Bei dem geplanten Glasfaserausbau handelte es sich um ein eigenwirtschaftliches Projekt eines privaten Telekommunikationsunternehmens. Die Gemeinde Wiesenbach hat hierzu lediglich eine Kooperationsvereinbarung zur Unterstützung des Vorhabens abgeschlossen. Die Gemeinde war weder Auftraggeberin noch Vertragspartnerin der Ausbauleistungen und hatte daher keinen Einfluss auf die wirtschaftliche Bewertung, die Kalkulation oder die Entscheidung des Unternehmens, das Projekt nicht weiterzuführen.
Die Gemeinde bedauert diese Entwicklung sehr, insbesondere mit Blick auf die Bürgerinnen und Bürger, die auf einen Glasfaseranschluss gehofft und entsprechende Verträge mit der Deutschen Glasfaser abgeschlossen hatten.

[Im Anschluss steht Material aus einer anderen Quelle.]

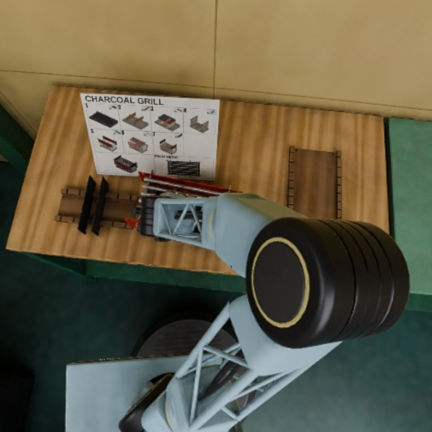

Die Situation ist für Wiesenbach aufgrund der bestehenden Versorgungsstruktur besonders herausfordernd. Durch den bisherigen Glasfaserausbau einzelner Bereiche, das Vectoring-Netz der Telekom sowie das vorhandene Koaxialnetz der ehemaligen Kabel BW (heute Vodafone) verfügt die Gemeinde bereits über eine vergleichsweise gute Breitbandversorgung. Aufgrund dieser Ausgangslage erfüllt Wiesenbach nach den derzeit geltenden Förderkriterien leider nicht die Voraussetzungen für einen flächendeckend geförderten Glasfaserausbau. Ein eigenwirtschaftlicher Ausbau durch ein Telekommunikationsunternehmen war daher bislang der realistische Weg zu einer umfassenden Glasfaserversorgung.

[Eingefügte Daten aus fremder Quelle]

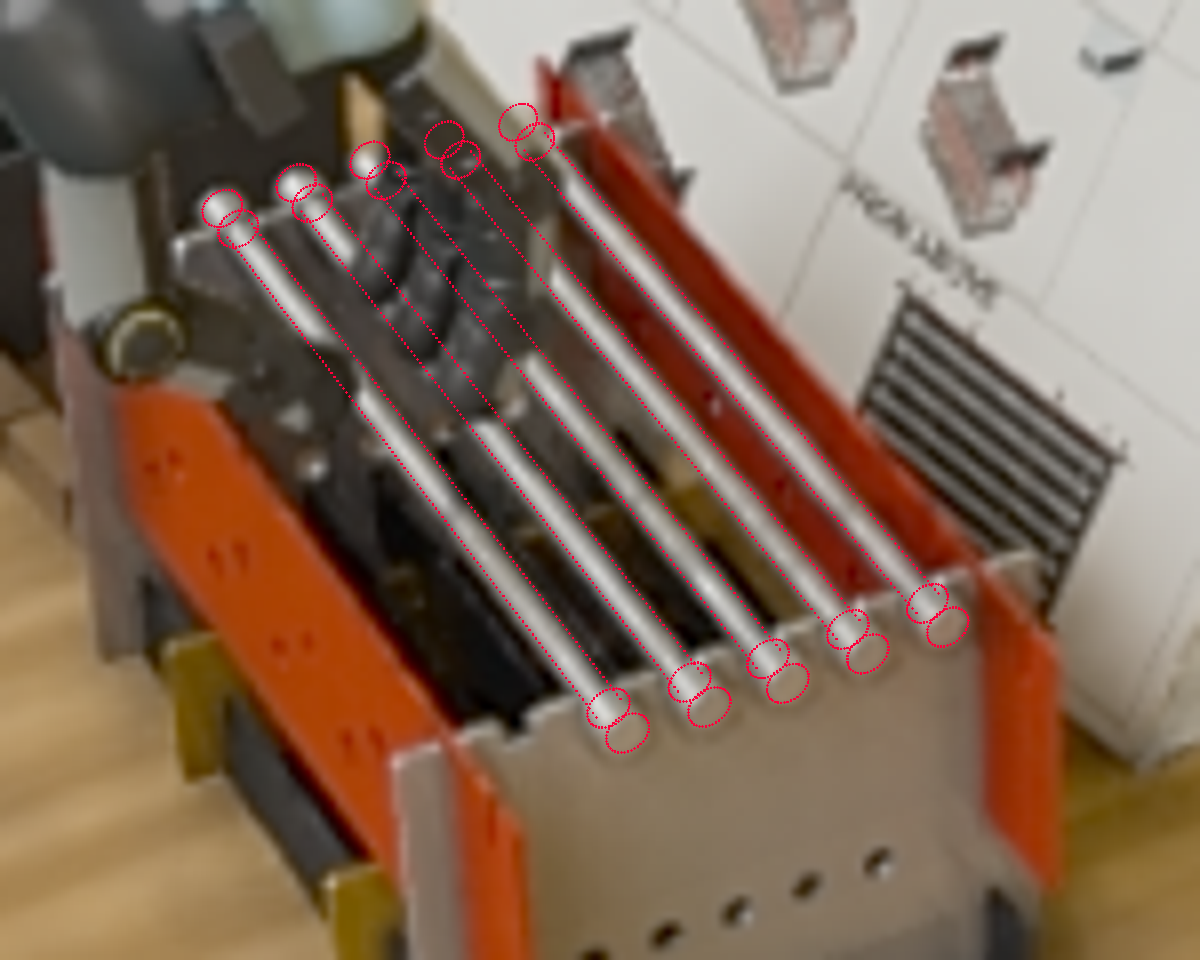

Gleichzeitig ist ein Glasfaserausbau technisch deutlich umfangreicher, als lediglich Leitungen in Straßen zu verlegen und einzelne Gebäude anzuschließen. Neben der sogenannten „letzten Meile“ bis zum Gebäude ist eine leistungsfähige Hintergrundinfrastruktur erforderlich. So müssen Ausbaugebiete zunächst über Verteiler erschlossen werden, die wiederum über Glasfaser an zentrale Übergabepunkte (sogenannte POP-Standorte – Point of Presence) angebunden werden müssen. Erst diese Gesamtstruktur ermöglicht einen dauerhaft leistungsfähigen Glasfaserbetrieb.

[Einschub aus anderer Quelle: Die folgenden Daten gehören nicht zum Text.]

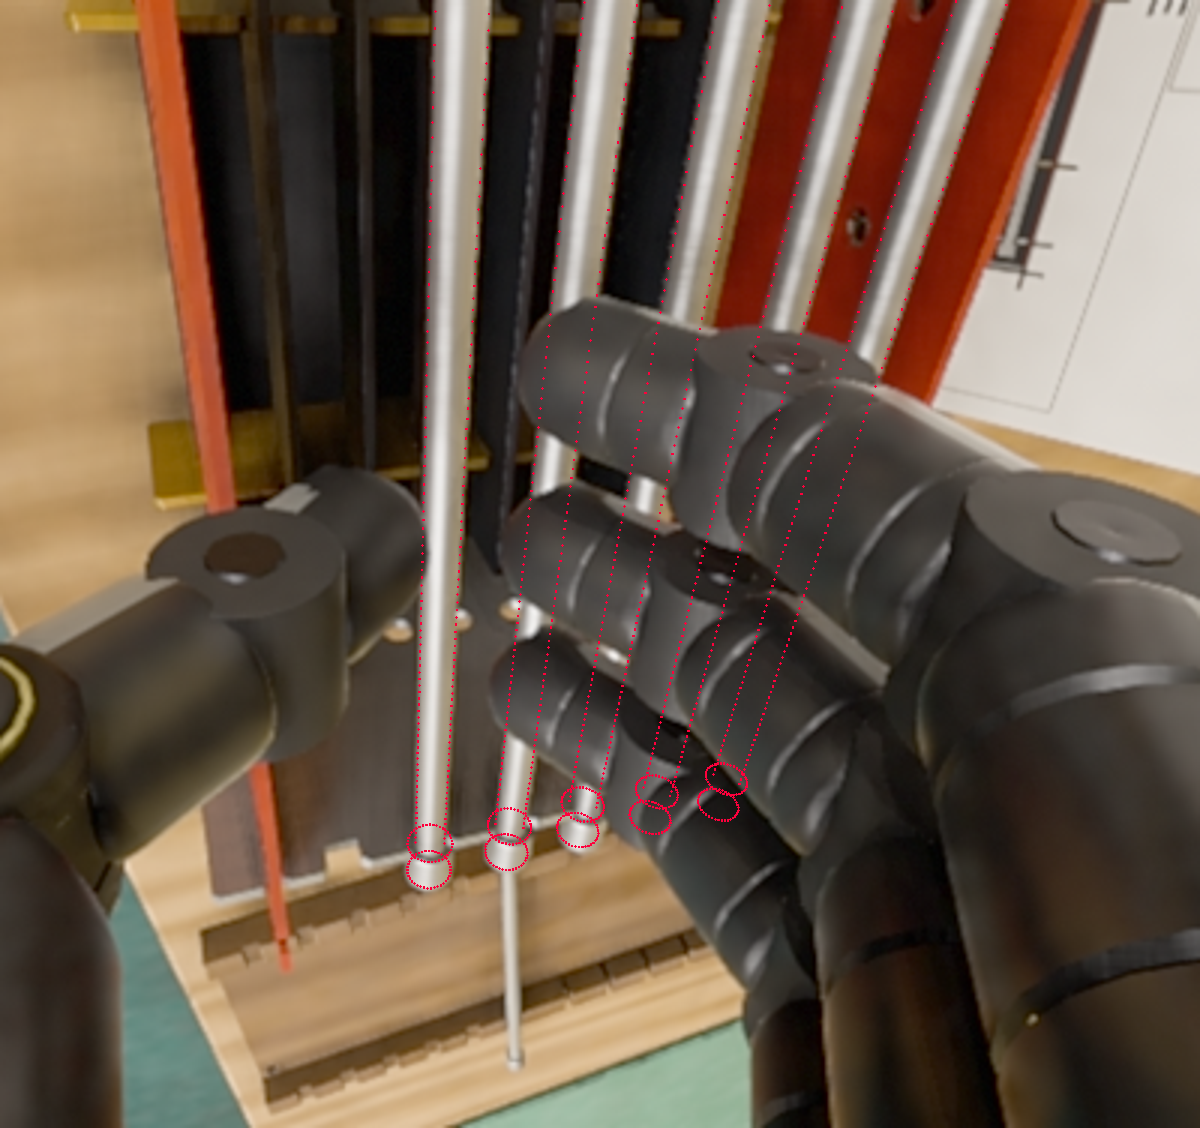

Die Gemeinde wird den aktuellen Sachstand nun mit dem Zweckverband Fibernet erörtern und mögliche weitere Schritte abstimmen. Die Problematik betrifft nicht nur Wiesenbach, sondern auch andere Kommunen, in denen eigenwirtschaftliche Ausbauvorhaben aufgrund veränderter wirtschaftlicher Rahmenbedingungen nicht umgesetzt werden.
Unabhängig davon wird die Gemeinde weiterhin bei ohnehin anstehenden Straßen- und Gehwegsanierungen darauf achten, geeignete Leerrohrinfrastrukturen mitzuverlegen und damit zukünftige Ausbauoptionen zu erleichtern.
Sobald neue Erkenntnisse oder konkrete Perspektiven für den weiteren Breitbandausbau vorliegen, wird die Gemeinde die Bürgerinnen und Bürger entsprechend informieren.